Brand pulled towards him a spray of damask roses and inhaled their sweetness. Then he turned to his companion and gave him an evil leer.
“The Doctor and Philippa have taken advantage of our absorbing conversation,” he remarked.
“Nonsense, man, nonsense!” exclaimed the priest. “Raughty’s only showing her some sort of moth or beetle. Can’t you stop your sneering for once and look at things humanly and naturally?”
His words found their immediate justification. Turning the corner of the house they discovered the two escaped ones on their knees by the edge of the dew-drenched lawn watching the movements of a toad. The Doctor was gently directing its advance with the stalk of a dead geranium and Philippa was laughing as merrily as a little girl.

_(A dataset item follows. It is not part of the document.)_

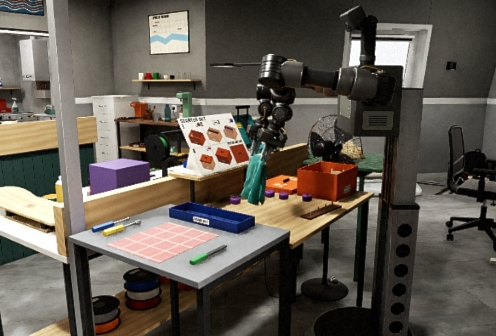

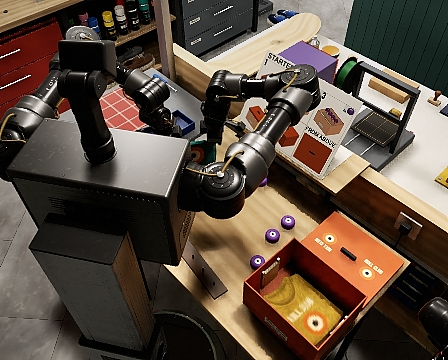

They now realized the cause of the disappearance of the sultriness and the heat. From over the wide-stretching fens came, with strong steady breath, the north-west wind. It came with a full deep coolness in it which the plants and the trees seemed to drink from as out of some immortal cistern. It brought with it the odour of immense marsh-lands and fresh inland waters and as it bowed the trees and rustled over the flower-beds, it seemed to obliterate and drive back all indications of their nearness to the sea.
Raughty and Philippa rose to their feet at the approach of their friends.
“Doctor,” said Brand, “what’s the name of that great star over there—or planet—or whatever it is?”
They all surveyed the portion of the sky he indicated and contemplated the unknown luminary.
“I wish they’d taught me astronomy instead of Greek verses when I was at school,” sighed Mr. Traherne.
“It’s Venus, I suppose,” remarked Dr. Raughty. “Isn’t it Venus, Philippa?”